По убеждению «нестяжателей», монастырская собственность отвлекала иноков от их главного призвания — служения Богу. «Очисти келью свою, и скудость вещей научит тебя воздержанию. Возлюби нищету, и нестяжание и смирение!» — взывал старец Нил. Он полагал (и не без оснований), что, владея имениями, монастыри делаются участниками всех неправд, соединенных с тогдашним вотчинным управлением. Старец горячо обличал любостяжание и накопительство, которому были подвержены многие обители, хозяйственную суетливость монахов, их угодливость перед сильными и богатыми, корыстолюбие, лихоимство и жестокое обращение со своими крестьянами. Его возмущали монахи, «кружащиеся ради стяжаний», по их вине жизнь монастырская, некогда «превожделенная», стала «мерзостной». «Проходу нет от этих лже-монахов в городах и весях; домовладельцы смущаются и негодуют, видя, как бесстыдно эти “прошаки” толкутся у их дверей».
Но и у Иосифа Волоцкого тоже была своя правда. В защищаемой им монастырской общине все принадлежало обители и ничего — лично монахам. Процветающие обители являли собой образцы трудолюбия, умного хозяйствования, а в военную годину выступали оборонительными форпостами. Земельные владения монастырей давали им возможность не только помогать нуждающимся, но и служить умственными светильниками, готовить для народа духовных пастырей. И еще они несли людям облагораживающую красоту, которой им так не хватало в повседневности. Согласись церковь с Нилом Сорским, и мир лишился бы Соловков и Новодевичьего, Александро-Невской лавры и новгородского Юрьева, Кижей, Валаама и еще великого множества изумительно слитых с природой архитектурных ансамблей, в создание которых русский народ вложил столько труда и души.

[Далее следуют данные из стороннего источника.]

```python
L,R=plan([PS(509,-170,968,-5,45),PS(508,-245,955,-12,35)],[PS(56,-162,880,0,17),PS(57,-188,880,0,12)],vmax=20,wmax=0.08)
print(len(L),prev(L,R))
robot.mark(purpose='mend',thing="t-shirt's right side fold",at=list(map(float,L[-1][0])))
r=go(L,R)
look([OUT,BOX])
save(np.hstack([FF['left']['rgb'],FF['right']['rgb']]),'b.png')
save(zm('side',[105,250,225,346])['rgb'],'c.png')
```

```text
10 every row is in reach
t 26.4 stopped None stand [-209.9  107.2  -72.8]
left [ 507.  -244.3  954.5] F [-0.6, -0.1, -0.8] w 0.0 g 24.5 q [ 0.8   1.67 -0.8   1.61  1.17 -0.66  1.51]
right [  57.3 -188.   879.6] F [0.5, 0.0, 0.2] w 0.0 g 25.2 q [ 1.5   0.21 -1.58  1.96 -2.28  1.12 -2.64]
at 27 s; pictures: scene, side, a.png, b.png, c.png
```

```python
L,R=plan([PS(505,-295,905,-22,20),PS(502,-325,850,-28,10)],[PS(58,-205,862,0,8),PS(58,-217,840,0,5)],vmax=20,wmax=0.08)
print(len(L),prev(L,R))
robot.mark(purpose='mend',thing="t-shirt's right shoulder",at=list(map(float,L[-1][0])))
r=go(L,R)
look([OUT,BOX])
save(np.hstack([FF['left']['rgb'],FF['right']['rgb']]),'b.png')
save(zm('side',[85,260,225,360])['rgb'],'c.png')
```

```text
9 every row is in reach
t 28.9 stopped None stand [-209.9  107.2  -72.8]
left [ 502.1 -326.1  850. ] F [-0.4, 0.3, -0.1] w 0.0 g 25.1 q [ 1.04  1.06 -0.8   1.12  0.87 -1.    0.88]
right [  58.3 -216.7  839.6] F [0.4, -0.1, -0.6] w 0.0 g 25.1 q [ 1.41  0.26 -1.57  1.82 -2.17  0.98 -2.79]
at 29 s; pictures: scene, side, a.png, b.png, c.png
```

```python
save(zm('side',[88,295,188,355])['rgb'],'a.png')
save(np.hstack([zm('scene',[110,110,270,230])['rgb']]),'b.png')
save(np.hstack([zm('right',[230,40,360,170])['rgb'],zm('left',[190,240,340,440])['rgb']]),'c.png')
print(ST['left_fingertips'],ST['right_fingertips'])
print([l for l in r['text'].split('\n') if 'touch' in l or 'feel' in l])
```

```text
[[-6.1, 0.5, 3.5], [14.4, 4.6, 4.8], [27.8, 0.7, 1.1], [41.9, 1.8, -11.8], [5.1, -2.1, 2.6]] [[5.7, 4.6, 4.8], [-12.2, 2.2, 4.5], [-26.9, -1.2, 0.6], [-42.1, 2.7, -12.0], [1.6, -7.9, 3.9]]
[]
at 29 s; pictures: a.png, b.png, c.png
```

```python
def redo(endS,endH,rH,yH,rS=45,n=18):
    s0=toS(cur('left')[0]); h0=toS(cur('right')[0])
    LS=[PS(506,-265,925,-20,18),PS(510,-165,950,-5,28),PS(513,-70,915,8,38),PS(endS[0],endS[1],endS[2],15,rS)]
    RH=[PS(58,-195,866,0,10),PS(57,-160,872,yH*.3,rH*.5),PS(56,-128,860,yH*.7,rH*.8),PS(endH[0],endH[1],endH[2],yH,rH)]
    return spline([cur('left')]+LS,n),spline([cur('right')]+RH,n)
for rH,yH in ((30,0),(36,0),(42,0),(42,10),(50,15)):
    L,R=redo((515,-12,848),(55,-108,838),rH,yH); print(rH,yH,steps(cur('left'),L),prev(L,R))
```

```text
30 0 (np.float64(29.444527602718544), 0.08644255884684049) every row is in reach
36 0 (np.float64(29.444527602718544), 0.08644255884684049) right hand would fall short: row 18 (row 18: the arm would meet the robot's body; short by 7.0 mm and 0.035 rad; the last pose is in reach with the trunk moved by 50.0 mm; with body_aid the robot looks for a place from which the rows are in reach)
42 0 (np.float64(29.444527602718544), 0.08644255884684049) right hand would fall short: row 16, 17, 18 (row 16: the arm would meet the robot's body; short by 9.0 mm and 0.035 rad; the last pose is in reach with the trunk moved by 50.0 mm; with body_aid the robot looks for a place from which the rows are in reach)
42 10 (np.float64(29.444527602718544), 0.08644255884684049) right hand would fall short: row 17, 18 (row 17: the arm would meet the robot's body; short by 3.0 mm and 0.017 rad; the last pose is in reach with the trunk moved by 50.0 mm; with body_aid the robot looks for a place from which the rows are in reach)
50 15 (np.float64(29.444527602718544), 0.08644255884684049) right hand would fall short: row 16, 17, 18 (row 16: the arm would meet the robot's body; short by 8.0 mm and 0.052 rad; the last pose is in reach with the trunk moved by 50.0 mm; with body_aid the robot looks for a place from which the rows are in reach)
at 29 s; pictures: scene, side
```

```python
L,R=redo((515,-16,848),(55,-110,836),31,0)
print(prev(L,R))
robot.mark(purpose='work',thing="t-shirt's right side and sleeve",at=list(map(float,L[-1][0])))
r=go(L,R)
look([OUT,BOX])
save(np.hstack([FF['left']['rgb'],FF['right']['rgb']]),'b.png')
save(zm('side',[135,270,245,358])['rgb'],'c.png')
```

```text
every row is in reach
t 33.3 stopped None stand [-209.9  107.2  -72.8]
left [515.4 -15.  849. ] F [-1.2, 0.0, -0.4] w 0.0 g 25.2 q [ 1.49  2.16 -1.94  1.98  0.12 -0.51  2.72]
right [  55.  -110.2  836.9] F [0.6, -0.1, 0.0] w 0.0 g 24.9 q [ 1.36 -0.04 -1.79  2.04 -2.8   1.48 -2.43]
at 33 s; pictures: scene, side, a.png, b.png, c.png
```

Если идеал Нила Сорского — духовное и нравственное самоочищение через молитву и отрешение от всего мирского, то идеал Иосифа Волоцкого — служение людям. Принимая мир во всем его несовершенстве, Волоцкий видел в монашеской жизни не только устремление к своему личному Богу, но и помощь людям, которые в ней нуждаются, делание справедливости и милосердия. Иосифлянские обители служили и странноприимными домами, и столовыми для сирот и убогих, и больницами для страждущих. Отсюда начинались традиции прославленной русской благотворительности.
Этот спор двух великих подвижников русской церкви, вероятно, не разрешится никогда, ибо в нем отразились две стороны человеческой личности. Неслучайно Русская православная церковь канонизировала и Нила и Иосифа. Если заволжские старцы разрабатывали «умную молитву», то иосифляне развивали «умное делание ради ближних своя». И в этом внешнем противоречии есть некое внутреннее единство, благодаря которому Русская православная церковь освоила новые глубины веры и монашеского подвига.